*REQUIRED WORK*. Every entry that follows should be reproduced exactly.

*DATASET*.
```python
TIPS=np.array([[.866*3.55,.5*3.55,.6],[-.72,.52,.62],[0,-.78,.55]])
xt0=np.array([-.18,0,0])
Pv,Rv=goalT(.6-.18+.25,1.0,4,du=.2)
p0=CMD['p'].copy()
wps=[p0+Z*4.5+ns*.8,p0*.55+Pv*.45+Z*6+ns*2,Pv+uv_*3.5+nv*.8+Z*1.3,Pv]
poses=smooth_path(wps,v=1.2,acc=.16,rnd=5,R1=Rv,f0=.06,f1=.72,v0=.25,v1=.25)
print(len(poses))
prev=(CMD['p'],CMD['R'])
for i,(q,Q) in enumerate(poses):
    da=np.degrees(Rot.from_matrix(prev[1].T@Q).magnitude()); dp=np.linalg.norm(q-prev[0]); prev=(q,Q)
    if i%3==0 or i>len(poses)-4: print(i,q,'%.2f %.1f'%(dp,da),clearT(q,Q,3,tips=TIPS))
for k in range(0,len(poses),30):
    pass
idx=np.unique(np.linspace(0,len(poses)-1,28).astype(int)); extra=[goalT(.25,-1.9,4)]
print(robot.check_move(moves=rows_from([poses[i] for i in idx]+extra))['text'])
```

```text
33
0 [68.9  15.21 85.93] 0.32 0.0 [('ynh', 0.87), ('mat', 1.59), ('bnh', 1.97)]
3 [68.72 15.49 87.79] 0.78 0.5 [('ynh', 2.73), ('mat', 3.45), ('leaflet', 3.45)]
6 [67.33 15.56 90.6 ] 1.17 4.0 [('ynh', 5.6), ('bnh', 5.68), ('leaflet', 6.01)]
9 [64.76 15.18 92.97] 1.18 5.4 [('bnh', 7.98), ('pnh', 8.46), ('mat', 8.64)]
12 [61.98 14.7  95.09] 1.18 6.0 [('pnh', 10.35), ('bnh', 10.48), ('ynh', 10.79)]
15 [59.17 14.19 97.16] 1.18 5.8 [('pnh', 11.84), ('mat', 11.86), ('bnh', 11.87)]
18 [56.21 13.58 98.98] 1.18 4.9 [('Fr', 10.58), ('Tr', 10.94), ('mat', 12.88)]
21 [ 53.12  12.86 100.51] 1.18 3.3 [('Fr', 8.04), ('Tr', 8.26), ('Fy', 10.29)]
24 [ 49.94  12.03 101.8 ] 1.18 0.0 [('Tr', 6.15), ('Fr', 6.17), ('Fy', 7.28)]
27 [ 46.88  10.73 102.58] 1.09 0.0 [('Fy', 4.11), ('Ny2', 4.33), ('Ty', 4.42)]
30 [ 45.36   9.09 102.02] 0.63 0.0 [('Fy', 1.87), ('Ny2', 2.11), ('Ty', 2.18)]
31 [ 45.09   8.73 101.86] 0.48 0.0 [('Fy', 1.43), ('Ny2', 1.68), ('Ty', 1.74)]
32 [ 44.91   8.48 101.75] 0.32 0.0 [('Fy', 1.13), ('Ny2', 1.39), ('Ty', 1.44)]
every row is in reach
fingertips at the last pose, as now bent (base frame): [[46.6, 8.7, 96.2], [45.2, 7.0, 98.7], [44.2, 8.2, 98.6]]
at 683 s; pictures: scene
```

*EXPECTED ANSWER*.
```python
TIPS=np.array([[.866*3.55,.5*3.55,.6],[-.72,.52,.62],[0,-.78,.55]])
xt0=np.array([-.18,0,0])
Pv,Rv=goalT(.6-.18+.25,1.0,4,du=.2)
p0=CMD['p'].copy()
wps=[p0+Z*4.5+ns*.8,p0*.55+Pv*.45+Z*6+ns*2,Pv+uv_*3.5+nv*.8+Z*1.3,Pv]
poses=smooth_path(wps,v=1.2,acc=.16,rnd=5,R1=Rv,f0=.06,f1=.72,v0=.25,v1=.25)
print(len(poses))
prev=(CMD['p'],CMD['R'])
for i,(q,Q) in enumerate(poses):
    da=np.degrees(Rot.from_matrix(prev[1].T@Q).magnitude()); dp=np.linalg.norm(q-prev[0]); prev=(q,Q)
    if i%3==0 or i>len(poses)-4: print(i,q,'%.2f %.1f'%(dp,da),clearT(q,Q,3,tips=TIPS))
for k in range(0,len(poses),30):
    pass
idx=np.unique(np.linspace(0,len(poses)-1,28).astype(int)); extra=[goalT(.25,-1.9,4)]
print(robot.check_move(moves=rows_from([poses[i] for i in idx]+extra))['text'])
```

```text
33
0 [68.9  15.21 85.93] 0.32 0.0 [('ynh', 0.87), ('mat', 1.59), ('bnh', 1.97)]
3 [68.72 15.49 87.79] 0.78 0.5 [('ynh', 2.73), ('mat', 3.45), ('leaflet', 3.45)]
6 [67.33 15.56 90.6 ] 1.17 4.0 [('ynh', 5.6), ('bnh', 5.68), ('leaflet', 6.01)]
9 [64.76 15.18 92.97] 1.18 5.4 [('bnh', 7.98), ('pnh', 8.46), ('mat', 8.64)]
12 [61.98 14.7  95.09] 1.18 6.0 [('pnh', 10.35), ('bnh', 10.48), ('ynh', 10.79)]
15 [59.17 14.19 97.16] 1.18 5.8 [('pnh', 11.84), ('mat', 11.86), ('bnh', 11.87)]
18 [56.21 13.58 98.98] 1.18 4.9 [('Fr', 10.58), ('Tr', 10.94), ('mat', 12.88)]
21 [ 53.12  12.86 100.51] 1.18 3.3 [('Fr', 8.04), ('Tr', 8.26), ('Fy', 10.29)]
24 [ 49.94  12.03 101.8 ] 1.18 0.0 [('Tr', 6.15), ('Fr', 6.17), ('Fy', 7.28)]
27 [ 46.88  10.73 102.58] 1.09 0.0 [('Fy', 4.11), ('Ny2', 4.33), ('Ty', 4.42)]
30 [ 45.36   9.09 102.02] 0.63 0.0 [('Fy', 1.87), ('Ny2', 2.11), ('Ty', 2.18)]
31 [ 45.09   8.73 101.86] 0.48 0.0 [('Fy', 1.43), ('Ny2', 1.68), ('Ty', 1.74)]
32 [ 44.91   8.48 101.75] 0.32 0.0 [('Fy', 1.13), ('Ny2', 1.39), ('Ty', 1.44)]
every row is in reach
fingertips at the last pose, as now bent (base frame): [[46.6, 8.7, 96.2], [45.2, 7.0, 98.7], [44.2, 8.2, 98.6]]
at 683 s; pictures: scene
```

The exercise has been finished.